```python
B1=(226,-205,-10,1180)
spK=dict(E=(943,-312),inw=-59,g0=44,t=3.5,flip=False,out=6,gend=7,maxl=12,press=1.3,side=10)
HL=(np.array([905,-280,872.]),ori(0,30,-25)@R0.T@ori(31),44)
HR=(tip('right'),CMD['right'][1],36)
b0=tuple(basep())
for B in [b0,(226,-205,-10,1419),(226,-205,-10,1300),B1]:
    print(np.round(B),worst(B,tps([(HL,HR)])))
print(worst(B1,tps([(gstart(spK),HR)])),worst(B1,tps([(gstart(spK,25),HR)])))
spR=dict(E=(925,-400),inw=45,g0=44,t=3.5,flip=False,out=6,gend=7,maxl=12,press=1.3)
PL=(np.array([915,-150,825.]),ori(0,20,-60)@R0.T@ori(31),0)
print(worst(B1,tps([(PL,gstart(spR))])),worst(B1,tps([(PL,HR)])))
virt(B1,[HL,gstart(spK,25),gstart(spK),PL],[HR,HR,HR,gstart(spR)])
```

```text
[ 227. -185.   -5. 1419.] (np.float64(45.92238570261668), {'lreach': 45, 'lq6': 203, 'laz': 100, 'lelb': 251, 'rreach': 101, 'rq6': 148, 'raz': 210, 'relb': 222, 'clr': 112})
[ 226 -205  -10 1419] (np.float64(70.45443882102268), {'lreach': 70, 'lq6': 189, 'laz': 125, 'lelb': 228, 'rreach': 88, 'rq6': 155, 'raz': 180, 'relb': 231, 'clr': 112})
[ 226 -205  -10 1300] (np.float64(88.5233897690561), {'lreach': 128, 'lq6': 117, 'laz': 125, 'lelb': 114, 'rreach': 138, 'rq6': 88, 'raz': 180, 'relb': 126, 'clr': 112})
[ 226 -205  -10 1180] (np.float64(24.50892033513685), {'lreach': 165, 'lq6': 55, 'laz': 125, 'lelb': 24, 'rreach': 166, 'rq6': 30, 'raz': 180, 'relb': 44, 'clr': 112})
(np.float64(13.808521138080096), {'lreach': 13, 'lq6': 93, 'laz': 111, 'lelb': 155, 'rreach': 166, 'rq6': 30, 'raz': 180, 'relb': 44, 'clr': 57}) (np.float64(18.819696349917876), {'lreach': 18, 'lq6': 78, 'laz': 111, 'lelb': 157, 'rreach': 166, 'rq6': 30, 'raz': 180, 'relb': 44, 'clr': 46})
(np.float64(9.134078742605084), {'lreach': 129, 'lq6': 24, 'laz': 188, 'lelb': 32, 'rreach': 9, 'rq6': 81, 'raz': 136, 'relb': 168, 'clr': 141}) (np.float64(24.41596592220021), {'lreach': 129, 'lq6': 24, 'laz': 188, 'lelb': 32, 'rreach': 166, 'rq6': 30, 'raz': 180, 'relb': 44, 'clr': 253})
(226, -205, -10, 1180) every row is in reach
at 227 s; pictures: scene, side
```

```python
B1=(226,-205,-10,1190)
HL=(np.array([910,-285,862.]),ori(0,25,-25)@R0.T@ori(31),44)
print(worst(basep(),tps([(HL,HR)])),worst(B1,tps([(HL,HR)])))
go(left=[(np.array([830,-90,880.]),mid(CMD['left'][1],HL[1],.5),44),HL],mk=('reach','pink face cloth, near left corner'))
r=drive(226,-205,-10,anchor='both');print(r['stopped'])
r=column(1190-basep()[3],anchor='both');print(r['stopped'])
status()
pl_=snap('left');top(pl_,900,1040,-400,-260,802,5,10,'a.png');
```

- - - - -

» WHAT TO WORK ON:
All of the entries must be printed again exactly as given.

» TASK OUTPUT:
```python
B1=(226,-205,-10,1180)
spK=dict(E=(943,-312),inw=-59,g0=44,t=3.5,flip=False,out=6,gend=7,maxl=12,press=1.3,side=10)
HL=(np.array([905,-280,872.]),ori(0,30,-25)@R0.T@ori(31),44)
HR=(tip('right'),CMD['right'][1],36)
b0=tuple(basep())
for B in [b0,(226,-205,-10,1419),(226,-205,-10,1300),B1]:
    print(np.round(B),worst(B,tps([(HL,HR)])))
print(worst(B1,tps([(gstart(spK),HR)])),worst(B1,tps([(gstart(spK,25),HR)])))
spR=dict(E=(925,-400),inw=45,g0=44,t=3.5,flip=False,out=6,gend=7,maxl=12,press=1.3)
PL=(np.array([915,-150,825.]),ori(0,20,-60)@R0.T@ori(31),0)
print(worst(B1,tps([(PL,gstart(spR))])),worst(B1,tps([(PL,HR)])))
virt(B1,[HL,gstart(spK,25),gstart(spK),PL],[HR,HR,HR,gstart(spR)])
```

```text
[ 227. -185.   -5. 1419.] (np.float64(45.92238570261668), {'lreach': 45, 'lq6': 203, 'laz': 100, 'lelb': 251, 'rreach': 101, 'rq6': 148, 'raz': 210, 'relb': 222, 'clr': 112})
[ 226 -205  -10 1419] (np.float64(70.45443882102268), {'lreach': 70, 'lq6': 189, 'laz': 125, 'lelb': 228, 'rreach': 88, 'rq6': 155, 'raz': 180, 'relb': 231, 'clr': 112})
[ 226 -205  -10 1300] (np.float64(88.5233897690561), {'lreach': 128, 'lq6': 117, 'laz': 125, 'lelb': 114, 'rreach': 138, 'rq6': 88, 'raz': 180, 'relb': 126, 'clr': 112})
[ 226 -205  -10 1180] (np.float64(24.50892033513685), {'lreach': 165, 'lq6': 55, 'laz': 125, 'lelb': 24, 'rreach': 166, 'rq6': 30, 'raz': 180, 'relb': 44, 'clr': 112})
(np.float64(13.808521138080096), {'lreach': 13, 'lq6': 93, 'laz': 111, 'lelb': 155, 'rreach': 166, 'rq6': 30, 'raz': 180, 'relb': 44, 'clr': 57}) (np.float64(18.819696349917876), {'lreach': 18, 'lq6': 78, 'laz': 111, 'lelb': 157, 'rreach': 166, 'rq6': 30, 'raz': 180, 'relb': 44, 'clr': 46})
(np.float64(9.134078742605084), {'lreach': 129, 'lq6': 24, 'laz': 188, 'lelb': 32, 'rreach': 9, 'rq6': 81, 'raz': 136, 'relb': 168, 'clr': 141}) (np.float64(24.41596592220021), {'lreach': 129, 'lq6': 24, 'laz': 188, 'lelb': 32, 'rreach': 166, 'rq6': 30, 'raz': 180, 'relb': 44, 'clr': 253})
(226, -205, -10, 1180) every row is in reach
at 227 s; pictures: scene, side
```

```python
B1=(226,-205,-10,1190)
HL=(np.array([910,-285,862.]),ori(0,25,-25)@R0.T@ori(31),44)
print(worst(basep(),tps([(HL,HR)])),worst(B1,tps([(HL,HR)])))
go(left=[(np.array([830,-90,880.]),mid(CMD['left'][1],HL[1],.5),44),HL],mk=('reach','pink face cloth, near left corner'))
r=drive(226,-205,-10,anchor='both');print(r['stopped'])
r=column(1190-basep()[3],anchor='both');print(r['stopped'])
status()
pl_=snap('left');top(pl_,900,1040,-400,-260,802,5,10,'a.png');
```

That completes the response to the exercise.